Protected parameters

These parameters have validation — invalid values are rejected:

Parameter Type Range / Constraint Purpose
max_iterations int 1100 Max tool calls per conversation turn
model_preset str must exist in model_presets Switch to a named preset bundle

Other parameters (e.g. model, context_window_tokens, workspace, provider_retry_mode, max_tool_result_chars) can be set freely, as long as the value is JSON-safe.

Note

Setting model or context_window_tokens directly automatically clears the active model_preset, because the live state no longer matches the preset bundle. Use model_preset for atomic switches instead.


Practical Scenarios

"This task is complex, I need more room"

Agent: This codebase is large, let me expand my context window to handle it.
→ my(action="set", key="context_window_tokens", value=131072)

"Simple question, don't waste compute"

Agent: This is a straightforward question, let me switch to the fast preset.
→ my(action="set", key="model_preset", value="fast")

"Remember user preferences across turns"

Turn 1: my(action="set", key="user_prefers_concise", value=True)
Turn 2: my(action="check", key="user_prefers_concise")
# → True (still remembers the user likes concise replies)

"Self-diagnosis"

User: "Why aren't you searching the web?"
Agent: Let me check my web config.
→ my(action="check", key="web_config.enable")
# → False
Agent: Web search is disabled — please set web.enable: true in your config.

"Token budget management"

Agent: Let me check how much budget I have left.
→ my(action="check", key="_last_usage")
# → {"prompt_tokens": 45000, "completion_tokens": 8000}
Agent: I've used ~53k tokens total so far. I'll keep my remaining replies concise.

"Subagent monitoring"

Agent: Let me check on the background tasks.
→ my(action="check", key="subagents")
# → 2 subagent(s):
#   [task-1] 'Code review'
#     phase: running, iteration: 5, elapsed: 12.3s
#     tools: read(✓), grep(✓)
#     usage: {'prompt_tokens': 8000, 'completion_tokens': 1200}
#   [task-2] 'Write tests'
#     phase: pending, iteration: 0, elapsed: 0.2s
#     tools: none
Agent: The code review is progressing well. The test task hasn't started yet.

Safety Mechanisms

Core design principle: All modifications live in memory only. Restart restores defaults. The agent cannot cause persistent damage.

Off-limits (BLOCKED)

Cannot be checked or modified — fully hidden:

Category Attributes Reason
Core infrastructure bus, provider, _running Changes would crash the system
Tool registry tools Must not remove its own tools
Subsystems runner, sessions, consolidator, etc.
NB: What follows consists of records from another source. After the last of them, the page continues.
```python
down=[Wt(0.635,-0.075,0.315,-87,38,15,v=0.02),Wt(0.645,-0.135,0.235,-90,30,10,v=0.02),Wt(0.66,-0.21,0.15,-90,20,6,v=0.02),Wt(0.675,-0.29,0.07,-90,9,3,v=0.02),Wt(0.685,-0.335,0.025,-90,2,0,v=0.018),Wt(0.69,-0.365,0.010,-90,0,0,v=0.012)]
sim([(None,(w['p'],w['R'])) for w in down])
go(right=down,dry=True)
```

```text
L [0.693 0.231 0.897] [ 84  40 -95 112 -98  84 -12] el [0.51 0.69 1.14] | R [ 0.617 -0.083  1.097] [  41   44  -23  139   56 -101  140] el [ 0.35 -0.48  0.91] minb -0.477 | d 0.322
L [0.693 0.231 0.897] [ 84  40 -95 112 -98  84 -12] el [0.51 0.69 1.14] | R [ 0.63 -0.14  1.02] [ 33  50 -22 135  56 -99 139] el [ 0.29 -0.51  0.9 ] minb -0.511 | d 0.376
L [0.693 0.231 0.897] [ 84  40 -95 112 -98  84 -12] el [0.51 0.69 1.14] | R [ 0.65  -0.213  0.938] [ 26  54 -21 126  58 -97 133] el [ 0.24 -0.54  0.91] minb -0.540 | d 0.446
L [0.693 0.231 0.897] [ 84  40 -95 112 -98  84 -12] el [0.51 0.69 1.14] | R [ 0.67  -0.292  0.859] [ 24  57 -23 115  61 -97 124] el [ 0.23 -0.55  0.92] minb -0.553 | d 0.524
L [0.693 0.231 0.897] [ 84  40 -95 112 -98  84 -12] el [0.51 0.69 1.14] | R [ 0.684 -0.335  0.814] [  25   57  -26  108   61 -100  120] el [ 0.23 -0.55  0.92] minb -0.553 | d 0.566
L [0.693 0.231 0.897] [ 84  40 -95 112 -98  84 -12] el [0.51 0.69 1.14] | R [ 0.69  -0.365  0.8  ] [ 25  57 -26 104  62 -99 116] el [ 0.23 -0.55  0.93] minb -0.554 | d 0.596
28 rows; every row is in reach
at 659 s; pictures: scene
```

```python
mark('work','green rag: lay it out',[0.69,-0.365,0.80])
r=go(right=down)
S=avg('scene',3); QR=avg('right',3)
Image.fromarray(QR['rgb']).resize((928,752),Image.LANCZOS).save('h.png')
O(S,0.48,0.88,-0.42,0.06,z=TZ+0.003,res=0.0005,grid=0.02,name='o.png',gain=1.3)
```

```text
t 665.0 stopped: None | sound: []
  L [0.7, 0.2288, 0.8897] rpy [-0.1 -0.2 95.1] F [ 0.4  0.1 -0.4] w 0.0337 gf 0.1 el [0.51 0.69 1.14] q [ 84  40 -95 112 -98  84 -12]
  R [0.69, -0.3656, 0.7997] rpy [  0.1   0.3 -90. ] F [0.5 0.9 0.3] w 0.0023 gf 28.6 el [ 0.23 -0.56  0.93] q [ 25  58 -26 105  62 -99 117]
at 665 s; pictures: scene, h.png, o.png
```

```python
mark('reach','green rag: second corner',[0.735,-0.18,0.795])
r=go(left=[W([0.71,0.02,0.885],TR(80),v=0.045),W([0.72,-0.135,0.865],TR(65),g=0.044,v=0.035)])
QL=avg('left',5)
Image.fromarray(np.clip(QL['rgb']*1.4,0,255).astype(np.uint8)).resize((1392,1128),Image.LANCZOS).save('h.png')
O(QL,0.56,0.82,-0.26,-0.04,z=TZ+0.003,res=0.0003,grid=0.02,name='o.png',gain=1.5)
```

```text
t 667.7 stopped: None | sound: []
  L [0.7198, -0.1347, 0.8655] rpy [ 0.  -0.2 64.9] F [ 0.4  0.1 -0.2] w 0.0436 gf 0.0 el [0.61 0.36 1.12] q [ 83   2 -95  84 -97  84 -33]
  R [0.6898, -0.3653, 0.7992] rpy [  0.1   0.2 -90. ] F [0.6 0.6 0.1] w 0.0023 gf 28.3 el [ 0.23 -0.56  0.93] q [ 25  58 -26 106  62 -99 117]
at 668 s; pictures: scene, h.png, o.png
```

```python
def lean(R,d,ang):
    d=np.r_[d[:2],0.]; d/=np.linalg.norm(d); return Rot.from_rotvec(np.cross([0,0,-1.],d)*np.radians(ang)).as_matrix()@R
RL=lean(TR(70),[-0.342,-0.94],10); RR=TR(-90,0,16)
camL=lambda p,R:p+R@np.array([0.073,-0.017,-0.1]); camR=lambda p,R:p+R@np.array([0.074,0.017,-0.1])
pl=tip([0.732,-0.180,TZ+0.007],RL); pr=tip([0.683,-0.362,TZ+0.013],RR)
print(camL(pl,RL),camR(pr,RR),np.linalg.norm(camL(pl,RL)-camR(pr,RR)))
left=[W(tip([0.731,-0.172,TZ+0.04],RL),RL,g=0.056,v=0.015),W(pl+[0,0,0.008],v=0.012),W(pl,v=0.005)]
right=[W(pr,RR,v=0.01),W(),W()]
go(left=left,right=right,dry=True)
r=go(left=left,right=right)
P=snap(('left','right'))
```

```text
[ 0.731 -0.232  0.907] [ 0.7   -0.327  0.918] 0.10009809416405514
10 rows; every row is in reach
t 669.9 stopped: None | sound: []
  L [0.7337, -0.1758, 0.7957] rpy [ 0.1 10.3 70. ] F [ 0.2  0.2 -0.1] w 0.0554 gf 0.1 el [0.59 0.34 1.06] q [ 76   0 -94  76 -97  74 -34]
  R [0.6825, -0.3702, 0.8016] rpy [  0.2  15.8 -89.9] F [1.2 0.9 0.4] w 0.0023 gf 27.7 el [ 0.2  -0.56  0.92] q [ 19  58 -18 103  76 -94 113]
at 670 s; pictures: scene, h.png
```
Affects other users/sessions
Sensitive data _mcp_servers, _pending_queues, etc. Contains credentials and message routing
Security boundaries restrict_to_workspace, channels_config Bypassing would violate isolation
Python internals __class__, __dict__, etc. Prevents sandbox escape

Read-only (check only)

Can be checked but not set:

Category Attributes Reason
Subagent manager subagents Observable, but replacing breaks the system
Execution config exec_config Can check sandbox/enable status, cannot change it
Web config web_config Can check enable status, cannot change it
Iteration counter _current_iteration Updated by runner only

Sensitive field protection

Sub-fields matching sensitive names (api_key, password, secret, token, etc.) are blocked from both check and set, regardless of parent path. This prevents credential leaks via dot-path traversal (e.g. web_config.search.api_key).